Former Albuquerque banker Sharon Engel, who was recently diagnosed with breast cancer for the second time and again suffered serious chemotherapy complications, said McAneny’s model may have saved her life. At the very least, it gave her a much faster, more pleasant and healthier experience out of the hospital compared to what she endured 14 years ago.

Back then, three days after her first infusion, the drugs' side effects overwhelmed her.
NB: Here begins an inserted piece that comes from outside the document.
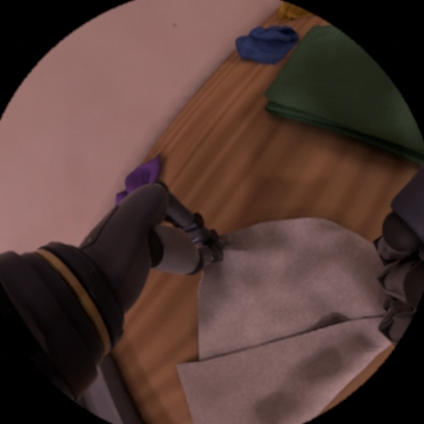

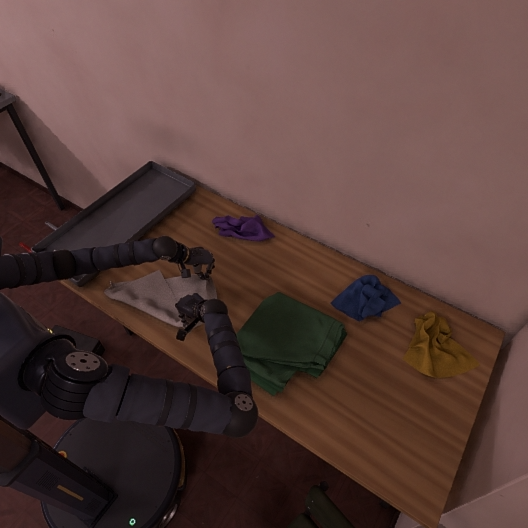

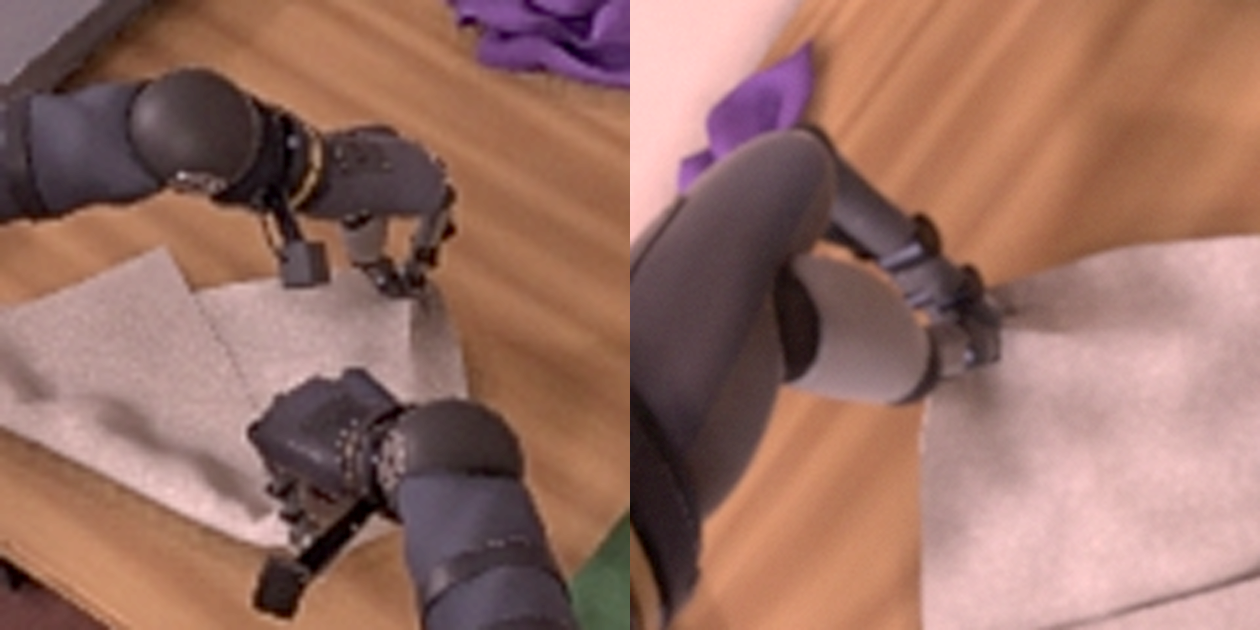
"I felt like I was dying; I just felt like crap" with a high fever and fatigue, she recalled. It was all she could do to drive herself to the closest emergency room, which admitted her for four days.
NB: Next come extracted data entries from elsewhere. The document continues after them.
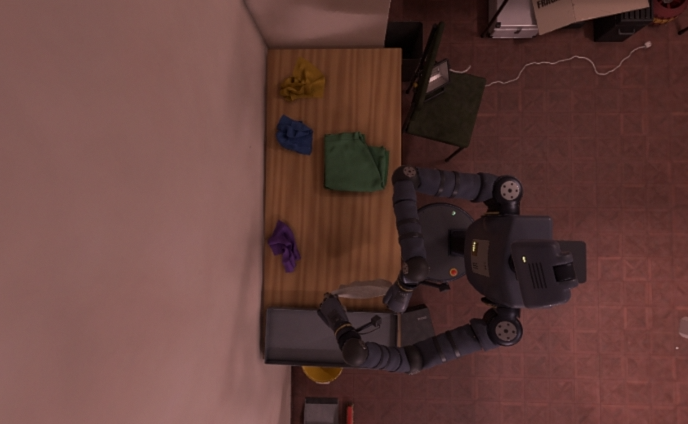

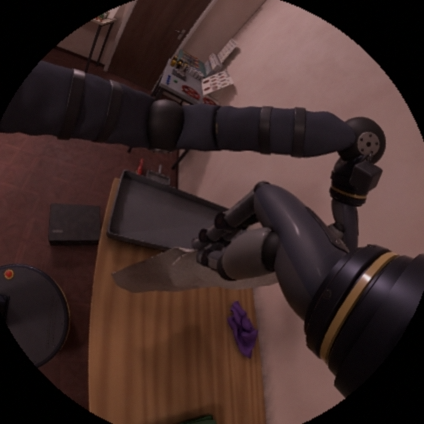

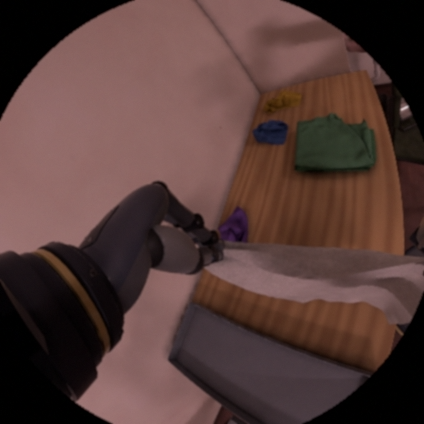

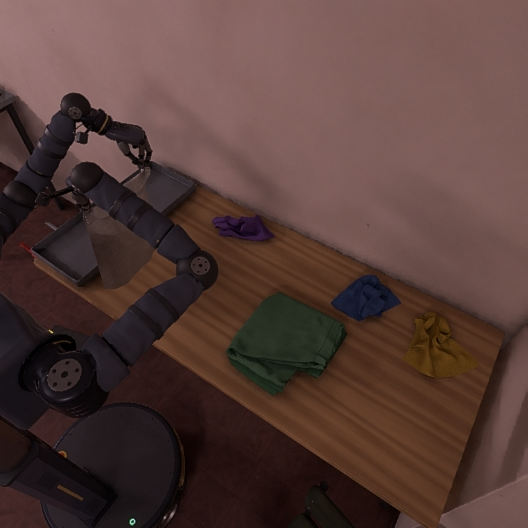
Engel recovered. But this summer, breast cancer was caught in a mammogram. And again Engel, now 72, developed serious side effects from chemotherapy — this time dehydrating diarrhea serious enough to send her to the hospital. It was late on a Saturday afternoon when she realized how quickly she was getting worse.

This time, however, Engel didn't go to the hospital.

Instead, she called McAneny's New Mexico Cancer Center, where a nurse practitioner logged her symptoms and arranged to see her the next day.

After two hours of medication and a saline drip, she went home feeling much better and got back on schedule with her chemotherapy.

McAneny said she and her team reassure patients that it’s important for them to come to her practice first, and not call 911. "We know what drugs you’re taking, what their side effects are and are not. We can take care of you here. And if you do have to go to the hospital, we’ll arrange for transportation and make sure you don’t have to wait in the ER.”

But McAneny is worried that major health systems across the country are hiring providers to treat cancer patients in hospital-based systems, or buying up physician oncology practices.

That’s apparent in some recent statistics. An April Milliman report shows patients are receiving chemotherapy infusions much more often in hospital based facilities than independent physician office practices. And the care is more expensive.

A report from a Washington, D.C., based health care research company, Avalere Health, showed hospital outpatient departments were paid 21 percent more for an average three-month chemotherapy care than physicians’ office-based practices were paid.

"That’s entirely the wrong track," McAneny said. "It might work in a small number of integrated systems, like Geisinger or the Mayo Clinic, but when there’s no competition, prices go up, not down."

Although data so far seem to support McAneny’s model, she worries that her practice may not see the future.

She sued Presbyterian Healthcare Services, Presbyterian Health plans and Presbyterian Insurance Co. Inc., challenging the fact that the health plan and the hospital were part of the same corporation, which she says violates antitrust laws.

Jeffrey LeVee, an attorney representing Presbyterian, denied McAneny’s complaints. He said one part of McAneny’s claim against Presbyterian’s hospitals has been dismissed. He declined to comment further on the record.

McAneny persists but says if she loses her case against Presbyterian, "I don't know if we'll still be here.”